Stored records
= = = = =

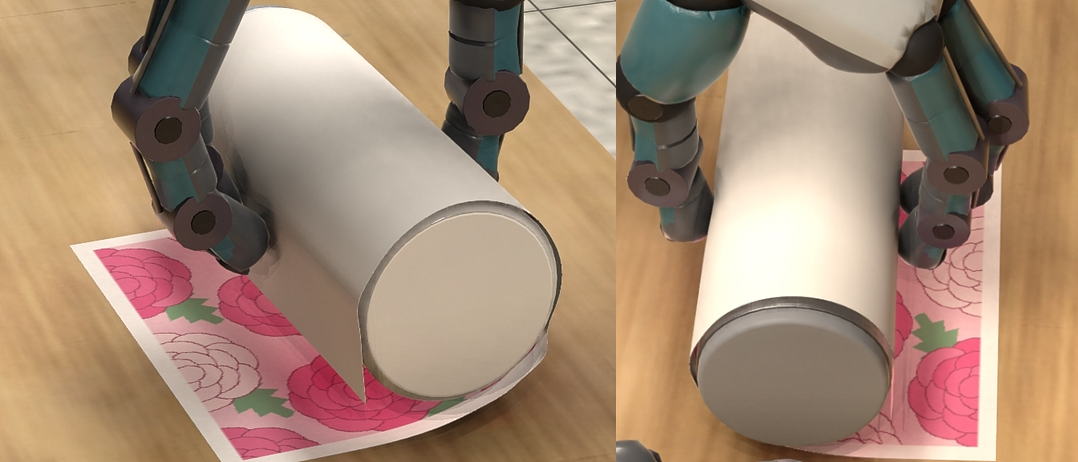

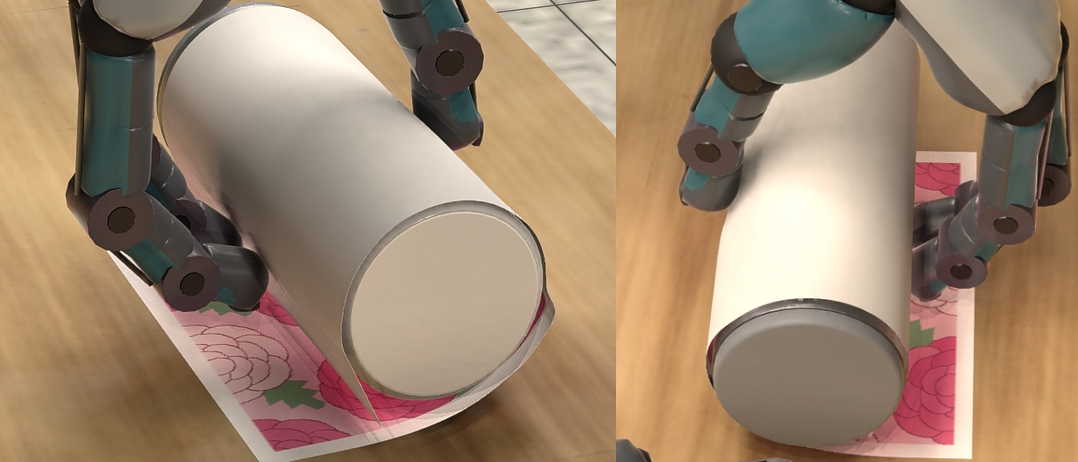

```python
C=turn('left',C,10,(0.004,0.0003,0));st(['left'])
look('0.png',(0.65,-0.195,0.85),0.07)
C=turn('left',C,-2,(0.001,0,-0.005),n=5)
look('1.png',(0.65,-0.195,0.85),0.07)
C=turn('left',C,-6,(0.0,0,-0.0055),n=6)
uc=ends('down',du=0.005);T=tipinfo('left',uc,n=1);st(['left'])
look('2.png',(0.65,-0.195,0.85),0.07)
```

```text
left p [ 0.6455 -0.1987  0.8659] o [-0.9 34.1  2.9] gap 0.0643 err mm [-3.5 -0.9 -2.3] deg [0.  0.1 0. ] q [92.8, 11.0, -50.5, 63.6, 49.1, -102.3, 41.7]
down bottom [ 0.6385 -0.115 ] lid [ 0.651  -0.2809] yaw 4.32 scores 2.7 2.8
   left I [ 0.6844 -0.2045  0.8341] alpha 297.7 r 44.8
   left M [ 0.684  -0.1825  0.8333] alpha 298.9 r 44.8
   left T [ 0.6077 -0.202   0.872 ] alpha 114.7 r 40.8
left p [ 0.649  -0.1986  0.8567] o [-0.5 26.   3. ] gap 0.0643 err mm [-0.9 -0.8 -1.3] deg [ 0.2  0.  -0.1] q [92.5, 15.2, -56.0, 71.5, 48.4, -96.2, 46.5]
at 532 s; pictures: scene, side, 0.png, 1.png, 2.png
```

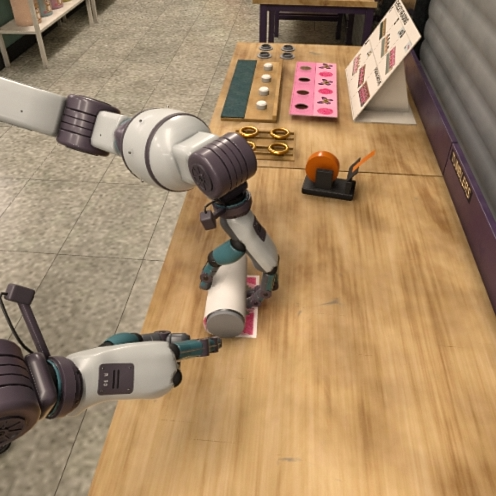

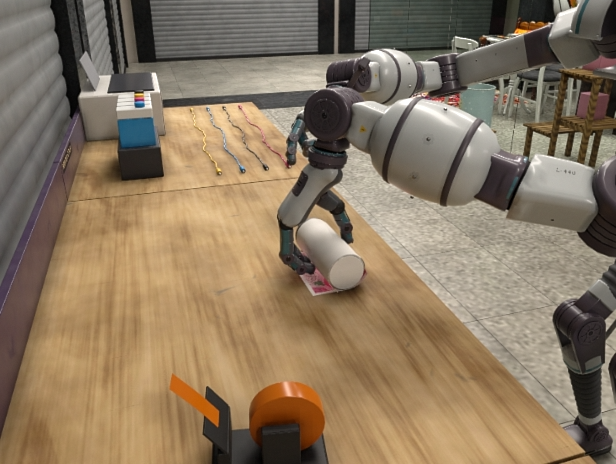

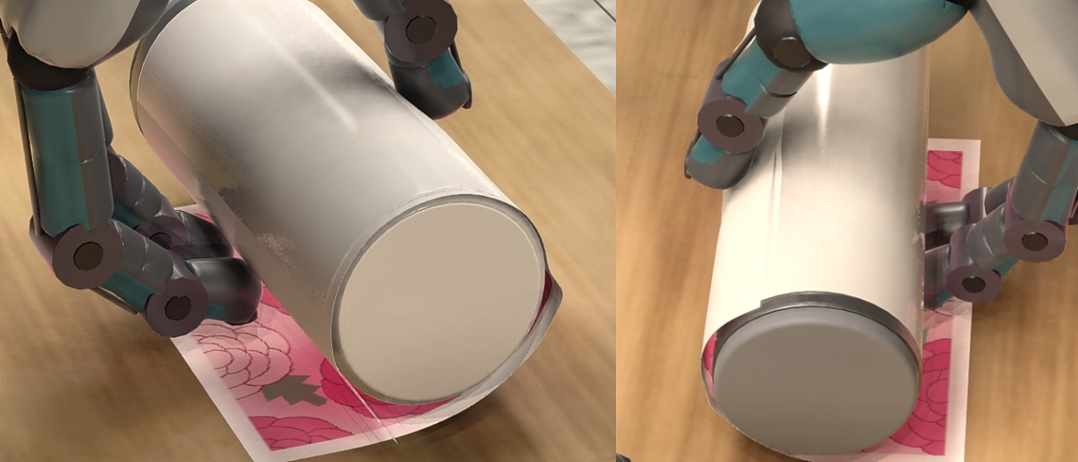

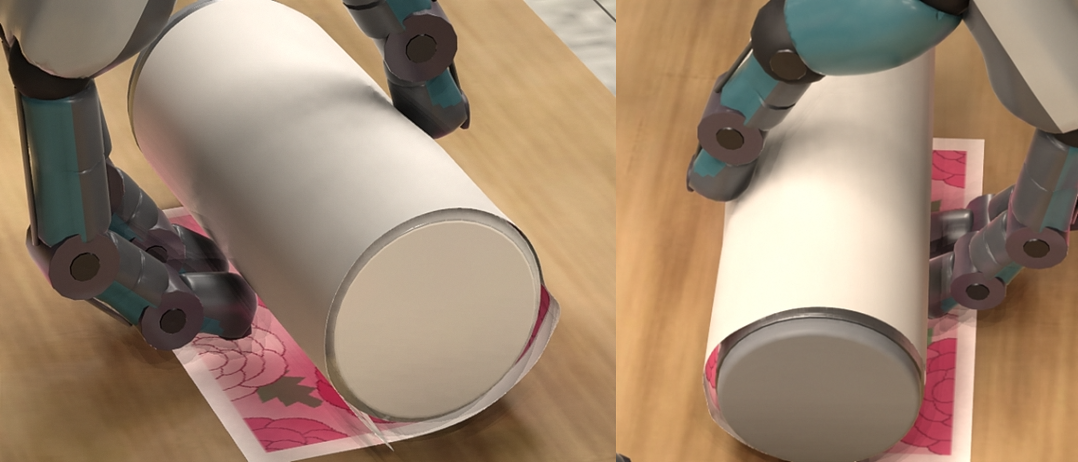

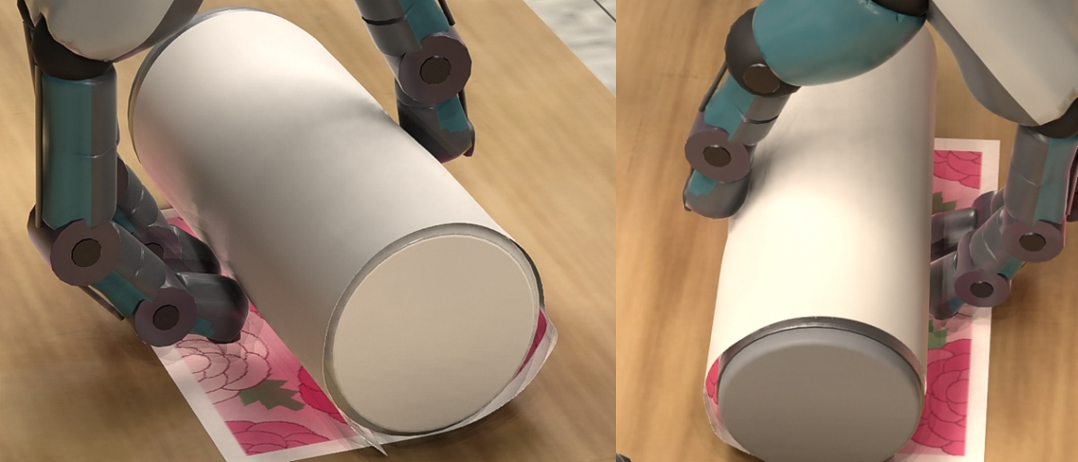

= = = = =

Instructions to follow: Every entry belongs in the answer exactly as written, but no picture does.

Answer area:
```python
C=turn('left',C,10,(0.004,0.0003,0));st(['left'])
look('0.png',(0.65,-0.195,0.85),0.07)
C=turn('left',C,-2,(0.001,0,-0.005),n=5)
look('1.png',(0.65,-0.195,0.85),0.07)
C=turn('left',C,-6,(0.0,0,-0.0055),n=6)
uc=ends('down',du=0.005);T=tipinfo('left',uc,n=1);st(['left'])
look('2.png',(0.65,-0.195,0.85),0.07)
```

```text
left p [ 0.6455 -0.1987  0.8659] o [-0.9 34.1  2.9] gap 0.0643 err mm [-3.5 -0.9 -2.3] deg [0.  0.1 0. ] q [92.8, 11.0, -50.5, 63.6, 49.1, -102.3, 41.7]
down bottom [ 0.6385 -0.115 ] lid [ 0.651  -0.2809] yaw 4.32 scores 2.7 2.8
   left I [ 0.6844 -0.2045  0.8341] alpha 297.7 r 44.8
   left M [ 0.684  -0.1825  0.8333] alpha 298.9 r 44.8
   left T [ 0.6077 -0.202   0.872 ] alpha 114.7 r 40.8
left p [ 0.649  -0.1986  0.8567] o [-0.5 26.   3. ] gap 0.0643 err mm [-0.9 -0.8 -1.3] deg [ 0.2  0.  -0.1] q [92.5, 15.2, -56.0, 71.5, 48.4, -96.2, 46.5]
at 532 s; pictures: scene, side, 0.png, 1.png, 2.png
```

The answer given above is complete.